Anche intellettuali e artisti si sono mobilitati, in queste settimane, cercando di individuare strade inedite per “fare cultura”, anche da casa. Questi nuovi percorsi possono avere un futuro? Dovremo rinunziare alle conferenze, ai concerti e a tutte le occasioni in cui la cultura produce anche socializzazione?
Potremmo continuare a fare molte cose rimanendo a casa. Costerà molto di meno, anche in termini di tempo, e sarà più responsabilizzante. Anche molta parte dell’attività scolastica, di ogni ordine, si potrebbe continuare a svolgere telematicamente. Ma certo non abolendo il rapporto personale tra docenti e studenti, dei docenti tra loro, degli studenti tra loro. Si potrebbero organizzare forme miste. Sarà importante continuare ad avere le forme pubbliche di scambio e creazione di cultura. Ma quante iniziative non realmente funzionali e produttive si potrebbero evitare. Soprattutto quelle imposte per la carriera dei docenti universitari. Con risparmi di tempo per studi seri e di danaro, da devolvere ad altre cose, come borse di studio e stampa e acquisto di pubblicazioni.
Ha fatto molto parlare la lettera aperta che Pupi Avati ha inviato alla Rai, invitando i dirigenti a rivedere i palinsesti, essere ambiziosi e scommettere sulla bellezza. Non per una parentesi, piuttosto per «ritrovarci più consapevoli» quando l’emergenza sarà passata. È stato impressionato dall’attenzione ricevuta: «mi ha meravigliato e commosso. Perché quella letterina che ho scritto assomiglia alla bellezza della gente. Ed io volevo solo dire che l’opportunità che ci è consegnata in questa tragedia va sfruttata». Quale tipo di opportunità può sfruttare la cultura in questo frangente?
Sono commosso e convinto della bontà del suggerimento di Avati. E se le emittenti ci dessero più teatro, più cinema, più musica, più letture ed esposizioni di testi della grande arte mondiale? Per tutti i gusti e interessi certo. E meno inviti alla violenza, anche se criptati. E meno chiacchiere riccamente gettonate.
In momenti di particolare difficoltà storica quasi sempre le autorità morali sono quelle che si impongono per la loro caratura etica e il grado di autorevolezza riconosciuto a livello internazionale. È il caso anche di papa Francesco. A sua avviso quali sono state in questa delicata fase le caratteristiche della sua persona e del suo messaggio che sono state più ampiamente riconosciute?

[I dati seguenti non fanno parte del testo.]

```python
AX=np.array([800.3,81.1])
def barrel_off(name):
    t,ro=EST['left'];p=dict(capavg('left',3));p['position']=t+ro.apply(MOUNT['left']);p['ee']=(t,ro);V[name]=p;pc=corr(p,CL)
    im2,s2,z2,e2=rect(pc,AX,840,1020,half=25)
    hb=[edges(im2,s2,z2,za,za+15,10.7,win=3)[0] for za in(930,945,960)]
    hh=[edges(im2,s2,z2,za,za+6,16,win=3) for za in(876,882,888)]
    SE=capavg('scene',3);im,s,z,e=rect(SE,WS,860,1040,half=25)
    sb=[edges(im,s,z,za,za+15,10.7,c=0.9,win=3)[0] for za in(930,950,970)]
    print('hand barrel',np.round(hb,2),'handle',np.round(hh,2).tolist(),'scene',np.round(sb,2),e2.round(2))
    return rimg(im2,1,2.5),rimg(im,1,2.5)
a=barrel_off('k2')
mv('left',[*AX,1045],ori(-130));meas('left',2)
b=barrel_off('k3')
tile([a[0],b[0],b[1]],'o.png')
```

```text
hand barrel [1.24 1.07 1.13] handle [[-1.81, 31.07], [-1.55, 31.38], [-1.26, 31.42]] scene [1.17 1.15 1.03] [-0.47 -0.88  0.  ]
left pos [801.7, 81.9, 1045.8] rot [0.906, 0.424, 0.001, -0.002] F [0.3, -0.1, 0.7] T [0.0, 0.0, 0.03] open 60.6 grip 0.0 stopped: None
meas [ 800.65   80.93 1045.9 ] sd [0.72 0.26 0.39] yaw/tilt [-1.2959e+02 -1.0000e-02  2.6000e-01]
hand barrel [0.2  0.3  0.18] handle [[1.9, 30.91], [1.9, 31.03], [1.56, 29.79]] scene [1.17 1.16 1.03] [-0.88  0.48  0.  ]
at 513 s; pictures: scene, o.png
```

Non ho dubbi. Le preghiere nella solitudine di questo Papa sono state uno spettacolo indimenticabile, rattristante e insieme consolante. Era solo, ma il mondo era con lui. E ogni credente avrà sentito molto di più. Ho scritto e detto pubblicamente più volte che questo Papa è l’unico uomo che oggi abbia diritto di parola. Ma mi si consenta di dire che vicino gli vedo un Mattarella. Potranno dare coraggio e indirizzi di vita quando si riprenderà.